The promulgation of such a rule of law is, as we have pointed out, fair and reasonable and cannot be said to deny due process of law. Georgia has provided a reasonable time and manner in which the question could be raised. Petitioner did not take advantage of it, probably because, as his attorney alleged in his affidavit, he “devoted his time and efforts to ascertaining the nature of the evidence to be presented by the State of Georgia upon the trial.”
This Court cites a number of Georgia cases in which extraordinary motions were granted by the Georgia Supreme Court where an individual juror without knowledge of the facts was permitted to sit even though disqualified. But, in each of these cases, proper motions *407in due form and sufficient were presented and the question raised at the first opportunity.

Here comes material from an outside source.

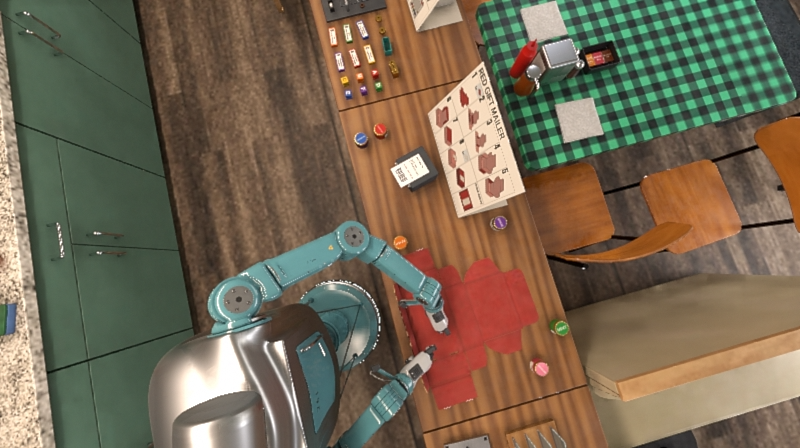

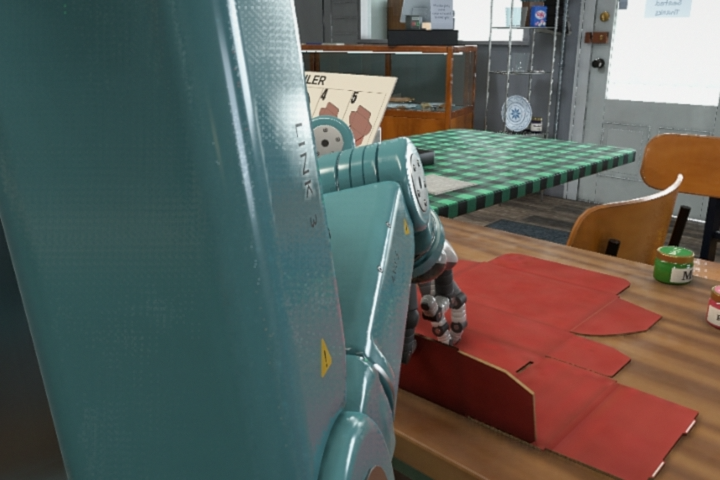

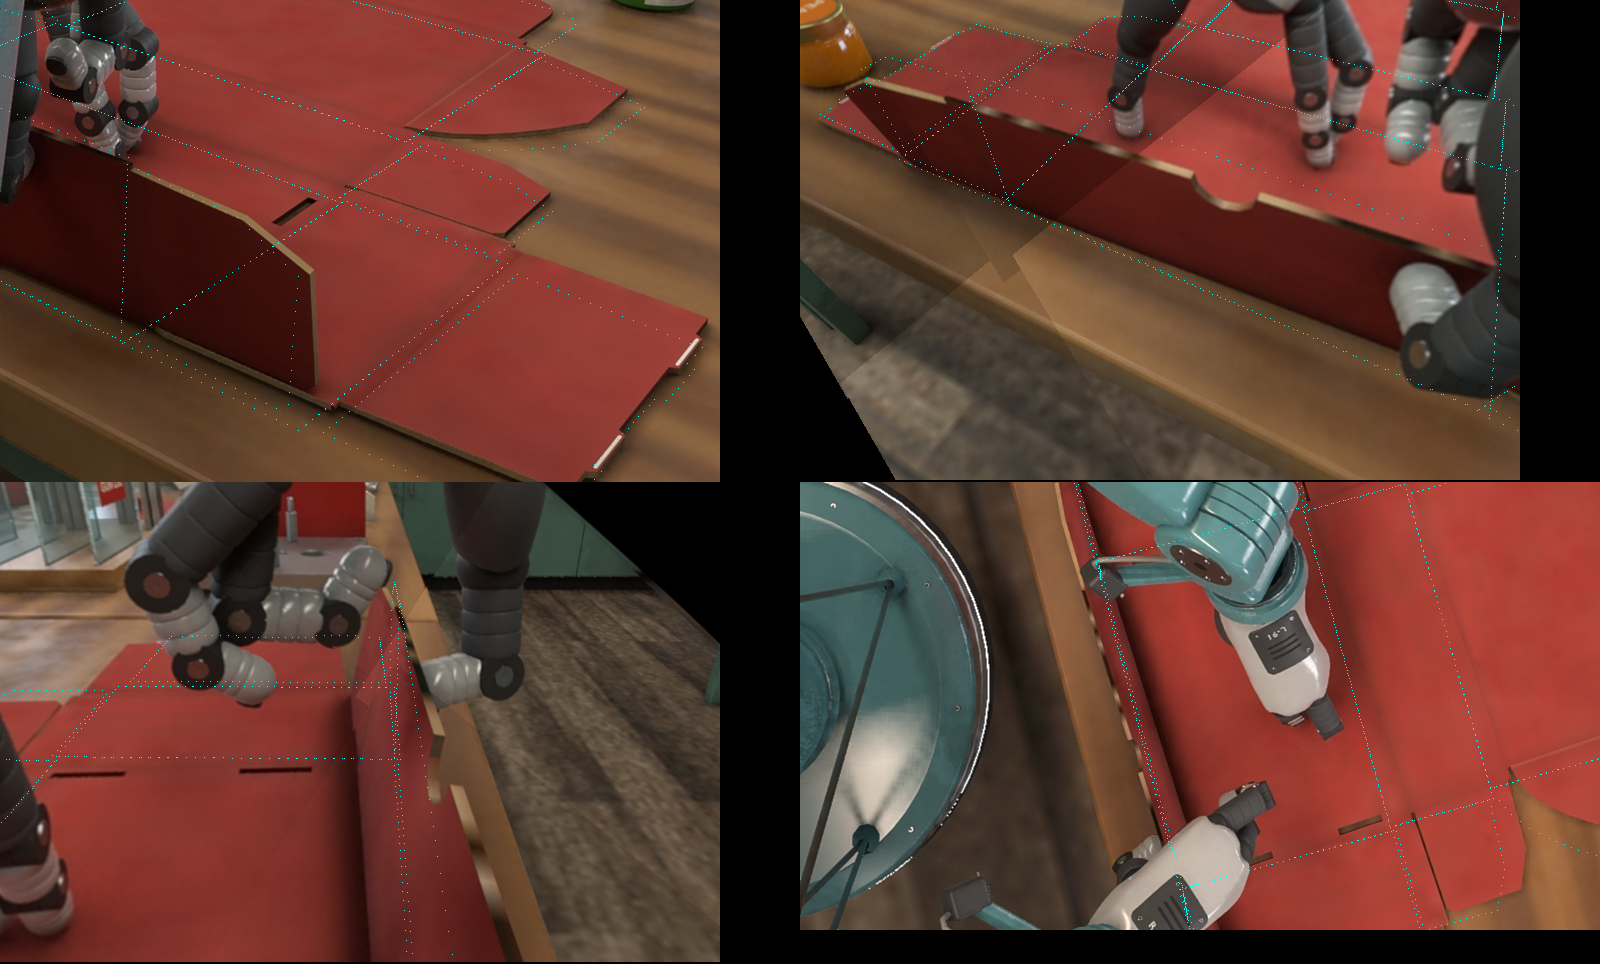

This Court now says that the Georgia Supreme Court has the power to grant the petitioner’s motion. I suppose that it has, but I would not think that it had denied a federal constitutional right if it did not change its rule. In fact, I think it would lead to absurd results if it changed its rule that the challenge to the array must be made at the threshold. The defendant, knowing of an error in the constitution of the array, could lay low and always have a built-in error on which he could rely if he did not like the results at the trial. Georgia is not bound to change its rule on penalty of a violation of the Federal Constitution. Avery v. Georgia, 345 U. S. 559, does not decide this case because in that proceeding the challenge was timely made.
We do not sit as a legal critic to indicate how we think courts should act. If a federal constitutional right is not presented, we have no duty to perform. There was no denial of equal protection of the law or of due process. This case was disposed of by the Georgia Supreme Court altogether on state grounds. In such circumstances our duty is clear. As we stated in Edelman v. California, 344 U. S. 357, 358-359:
“It is clear that this Court is without power to decide whether constitutional rights have been violated when the federal questions are not seasonably raised in accordance with the requirements of state law. Hulbert v. City of Chicago, 202 U. S. 275 (1906); Mutual Life Ins. Co. v. McGrew, 188 U. S. 291, 308 (1903). Noncompliance with such local law can thus be an adequate state ground for a decision below. . . .”
Therefore, I would dismiss the writ of certiorari as improvidently granted.